Baseball Stories: “Trade” may have you wanting to renegotiate your “contract”

Editor’s Note: Baseball Stories is a new column by author Rick Wilber that will review, well, baseball stories. Rick writes baseball stories of his own, including the memoir “My Father’s Game,” the short-story and essay collection “Where Garagiola Waits,” and the recent mystery novel, “Rum Point,” all available on Amazon or through Rick’s website at www.rickwilber.net. TTFB is thrilled to add some literary panache to its writers roster.

I have in front of me a Shouts & Murmurs story from the May 30, 2011, issue of The New Yorker. A friend of mine, science-fiction novelist and editor Ben Bova, sent it to me, knowing I’d love the story. Ben and I share an interest in baseball, and especially an interest in baseball stories. We co-authored a short story a few years ago, in fact, that put Babe Ruth and Lou Gehrig into an epic struggle with Old Scratch himself. We had so much fun with that story that we tinkered with a longer story that’s a fictionalized version of the famous Moe Berg story, where a journeyman baseball player in the 1930s became an important spy for the U.S. during World War II. One of these days, perhaps, we’ll get that story finished.

I’m a longtime New Yorker subscriber but the magazine is a weekly and thick with some of the best writing in America.
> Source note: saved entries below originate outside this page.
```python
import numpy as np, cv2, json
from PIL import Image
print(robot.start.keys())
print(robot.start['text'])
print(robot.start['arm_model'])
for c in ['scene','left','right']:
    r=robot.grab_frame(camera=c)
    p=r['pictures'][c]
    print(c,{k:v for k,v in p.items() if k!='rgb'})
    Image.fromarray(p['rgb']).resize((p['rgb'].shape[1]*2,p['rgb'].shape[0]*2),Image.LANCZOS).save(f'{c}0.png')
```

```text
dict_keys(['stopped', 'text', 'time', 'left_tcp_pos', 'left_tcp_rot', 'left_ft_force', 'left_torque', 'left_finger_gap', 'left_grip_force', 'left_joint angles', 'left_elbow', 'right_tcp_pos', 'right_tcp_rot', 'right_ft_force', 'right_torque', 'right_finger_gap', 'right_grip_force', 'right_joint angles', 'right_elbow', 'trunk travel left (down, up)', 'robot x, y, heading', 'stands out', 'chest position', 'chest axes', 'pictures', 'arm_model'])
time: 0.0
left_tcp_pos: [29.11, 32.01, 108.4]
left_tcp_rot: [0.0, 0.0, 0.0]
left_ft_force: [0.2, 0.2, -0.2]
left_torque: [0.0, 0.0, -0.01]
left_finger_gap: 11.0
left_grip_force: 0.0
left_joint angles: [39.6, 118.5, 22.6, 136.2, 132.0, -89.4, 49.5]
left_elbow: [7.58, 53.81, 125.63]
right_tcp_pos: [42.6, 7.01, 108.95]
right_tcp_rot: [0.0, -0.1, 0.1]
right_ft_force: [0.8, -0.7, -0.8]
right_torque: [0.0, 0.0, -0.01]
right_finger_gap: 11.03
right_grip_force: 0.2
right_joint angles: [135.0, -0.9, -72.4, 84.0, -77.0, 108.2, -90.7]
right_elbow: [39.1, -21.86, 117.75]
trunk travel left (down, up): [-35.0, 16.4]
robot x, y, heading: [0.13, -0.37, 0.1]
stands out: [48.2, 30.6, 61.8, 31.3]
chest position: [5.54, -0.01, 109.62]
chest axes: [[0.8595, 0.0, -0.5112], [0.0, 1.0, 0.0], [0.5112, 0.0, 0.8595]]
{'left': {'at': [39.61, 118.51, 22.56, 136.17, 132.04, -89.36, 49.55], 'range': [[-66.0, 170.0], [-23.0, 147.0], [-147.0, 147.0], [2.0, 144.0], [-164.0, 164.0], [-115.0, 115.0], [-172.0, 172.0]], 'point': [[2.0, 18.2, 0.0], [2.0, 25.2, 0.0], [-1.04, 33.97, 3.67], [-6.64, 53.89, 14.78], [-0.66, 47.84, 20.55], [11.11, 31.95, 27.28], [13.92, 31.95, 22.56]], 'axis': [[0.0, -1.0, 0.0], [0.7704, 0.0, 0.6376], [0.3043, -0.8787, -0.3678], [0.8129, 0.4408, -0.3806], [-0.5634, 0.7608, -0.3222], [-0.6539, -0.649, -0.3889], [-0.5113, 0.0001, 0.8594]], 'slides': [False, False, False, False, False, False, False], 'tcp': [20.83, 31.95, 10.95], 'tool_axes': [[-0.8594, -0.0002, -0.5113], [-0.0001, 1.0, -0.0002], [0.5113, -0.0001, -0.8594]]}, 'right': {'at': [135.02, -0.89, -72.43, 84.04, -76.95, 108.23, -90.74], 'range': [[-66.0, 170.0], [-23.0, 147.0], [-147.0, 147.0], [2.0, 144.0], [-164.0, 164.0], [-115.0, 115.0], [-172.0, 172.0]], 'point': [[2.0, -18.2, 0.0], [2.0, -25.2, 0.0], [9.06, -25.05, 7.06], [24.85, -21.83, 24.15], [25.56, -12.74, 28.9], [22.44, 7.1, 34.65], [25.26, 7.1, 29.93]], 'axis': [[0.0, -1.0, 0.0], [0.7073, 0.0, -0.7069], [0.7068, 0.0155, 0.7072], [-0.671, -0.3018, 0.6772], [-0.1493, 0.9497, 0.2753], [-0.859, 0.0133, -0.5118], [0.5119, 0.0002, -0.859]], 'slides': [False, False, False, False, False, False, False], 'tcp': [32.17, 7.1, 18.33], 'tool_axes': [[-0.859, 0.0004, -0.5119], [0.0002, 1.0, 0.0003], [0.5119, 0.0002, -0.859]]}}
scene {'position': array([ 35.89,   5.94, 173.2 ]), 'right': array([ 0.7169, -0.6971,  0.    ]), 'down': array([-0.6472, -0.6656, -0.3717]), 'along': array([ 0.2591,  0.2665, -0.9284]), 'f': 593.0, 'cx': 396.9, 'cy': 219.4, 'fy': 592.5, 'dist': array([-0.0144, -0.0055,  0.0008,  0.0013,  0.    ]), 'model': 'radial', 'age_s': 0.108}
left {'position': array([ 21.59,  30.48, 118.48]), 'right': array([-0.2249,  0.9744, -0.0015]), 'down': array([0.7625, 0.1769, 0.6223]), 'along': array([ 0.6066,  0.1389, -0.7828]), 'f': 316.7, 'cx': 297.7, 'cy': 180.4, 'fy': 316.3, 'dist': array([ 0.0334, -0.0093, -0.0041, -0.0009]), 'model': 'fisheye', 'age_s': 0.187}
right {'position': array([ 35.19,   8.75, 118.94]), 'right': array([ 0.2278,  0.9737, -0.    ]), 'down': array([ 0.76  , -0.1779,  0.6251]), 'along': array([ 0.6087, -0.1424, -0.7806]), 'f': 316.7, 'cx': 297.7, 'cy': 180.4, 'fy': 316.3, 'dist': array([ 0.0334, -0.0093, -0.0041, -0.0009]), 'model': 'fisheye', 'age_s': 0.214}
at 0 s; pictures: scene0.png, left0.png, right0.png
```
Reading it is like the literary version of eating dark chocolate for me, I can only take so much of it at a time, and so I often don’t read it quite cover to cover. I’d missed this little story, and I’m grateful to Ben for making sure I saw it.
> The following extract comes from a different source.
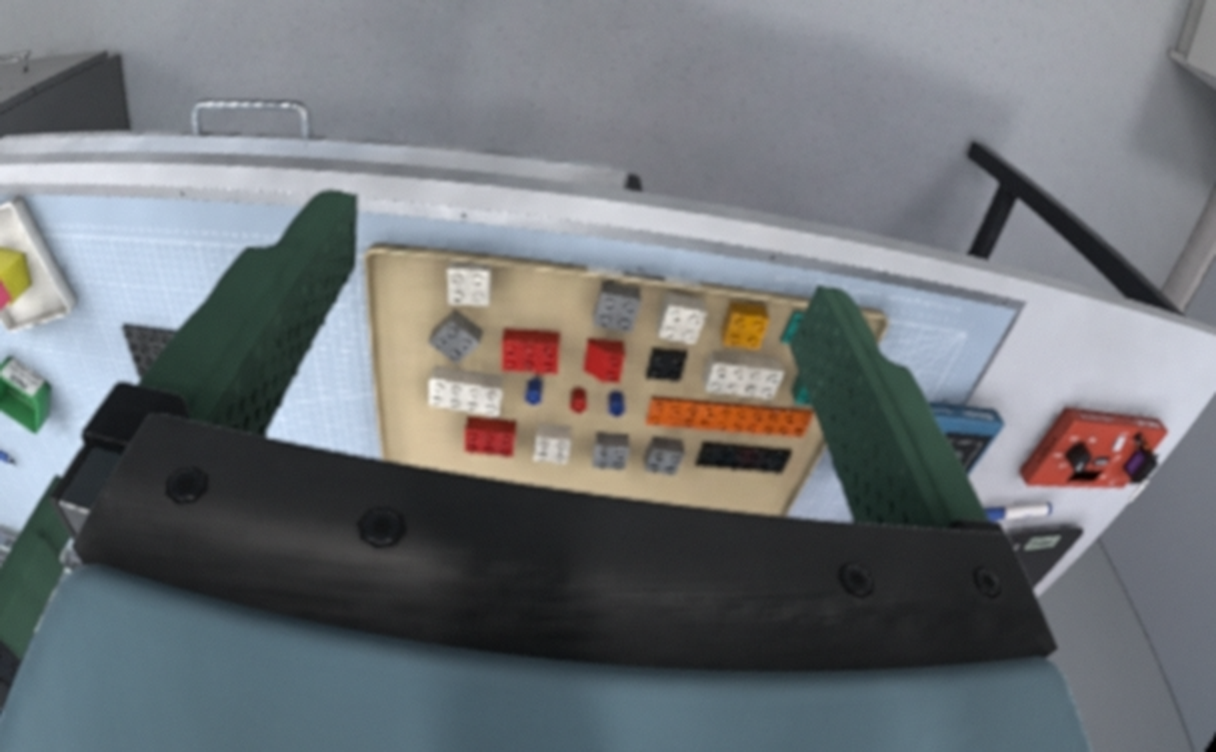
The piece, called “Trade,” (which you can read here) is by Simon Rich and it’s about baseball and relationships. And it’s hilarious. A guy named Josh finds out that his girlfriend has traded him, apparently because of his statistics: a five-argument losing streak, forty-five Missed Compliments, twelve Accidental Insults. He admits that he’s been playing like a rookie.
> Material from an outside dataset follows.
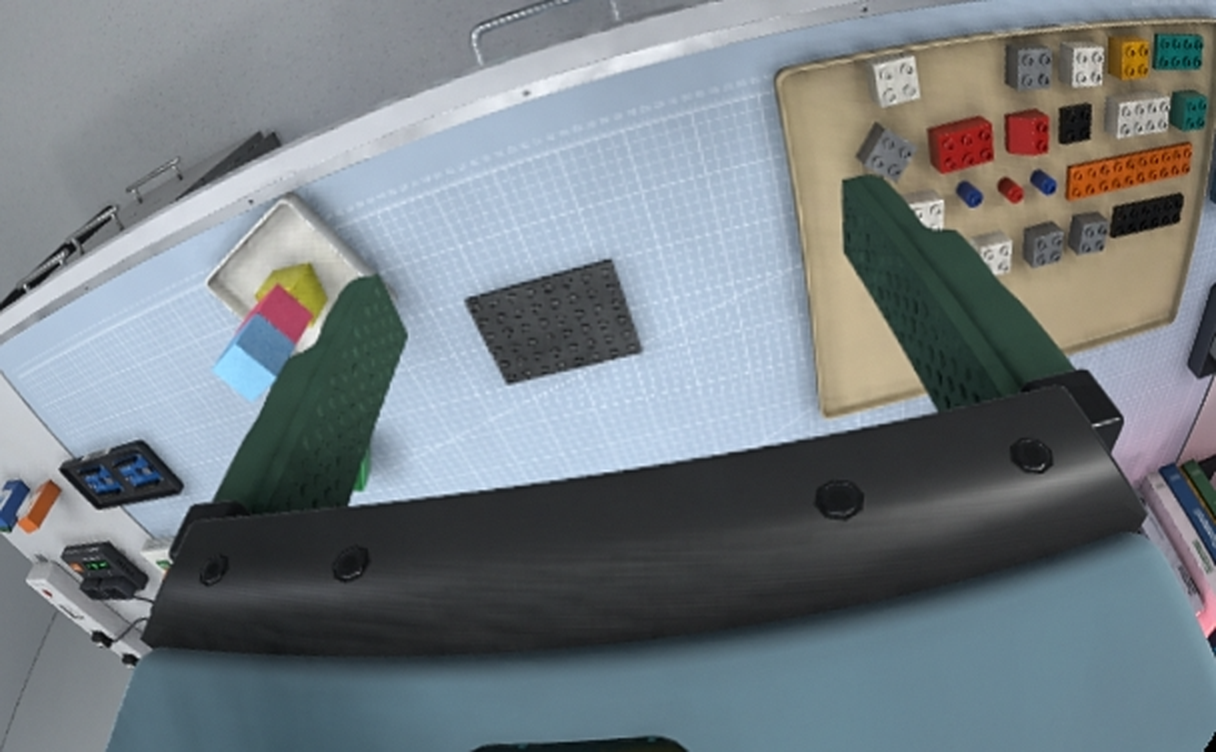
His brother isn’t surprised when he hears the news, telling Josh that “You had a five-argument losing streak. And then there were all those errors” (the Missed Compliments, the Forgotten Events, the Accidental Insults). But his brother offers consolation, too, noting that he was traded himself once just after taking his girlfriend out to a fancy restaurant, buying her a necklace, taking her to a show and then massaging her feet. “You hit for the cycle,” our hero marvels. “Uh-huh,” his brother admits, but she traded him anyway. It was, after all, right before the trading deadline – Valentine’s Day.

What’s great about this story is that the word “baseball” is not to be found anywhere in the nearly 2,000-word story; but it is obvious to us that baseball, or at least its terminology, is at the heart of the story, and gives it the comic turn that makes it work. The first paragraph makes it clear when Josh admits to himself that he knew a trade was possible because, after all, trades are “part of the game.”

The writer, Simon Rich, knows he doesn’t have to hit us over the head with a Louisville Slugger to make his point. We don’t need to be told that he’s gently poking fun at baseball and baseball fans and SABR members and literary readers of The New Yorker and editors of that same publication: all of whom are so familiar with baseball and so familiar with the common use of baseball analogies in life and literature, that they get the joke when they read this story.

We get it, we get it, and that’s a major part of the appeal of baseball in storytelling. The game is so deeply imbedded in our culture that its terminology and its structure and its history and, too often, its clichés are all so familiar to almost all Americans that they need no explanation. Baseball is its own genre with its own tropes and its own style. It is, as Rich makes obvious to us, so well-understood by all Americans, from the poorly read to the most literate readers in the land, that a few little hints here and there make it work. And in the case of “Trade,” Rich is able to play off that subtext, all the background we all share for the game, to use the game ironically even as he moves us through the plot.

Our hero has been traded to a new girl. Will his career prosper there or will the new girl put him on waivers and perhaps he’ll wind up in Durham or Buffalo? Happily, she’s a sort of SABR member of the opposite sex. She finds real promise in some of his stats (his crossword skills are through the roof, she notes) and she sought the trade. By story’s end he’s embraced, literally, his new team and he revels in the joy that comes from Opening Day.

In short, it’s baseball, it’s life, it’s funny. You should give the story a read.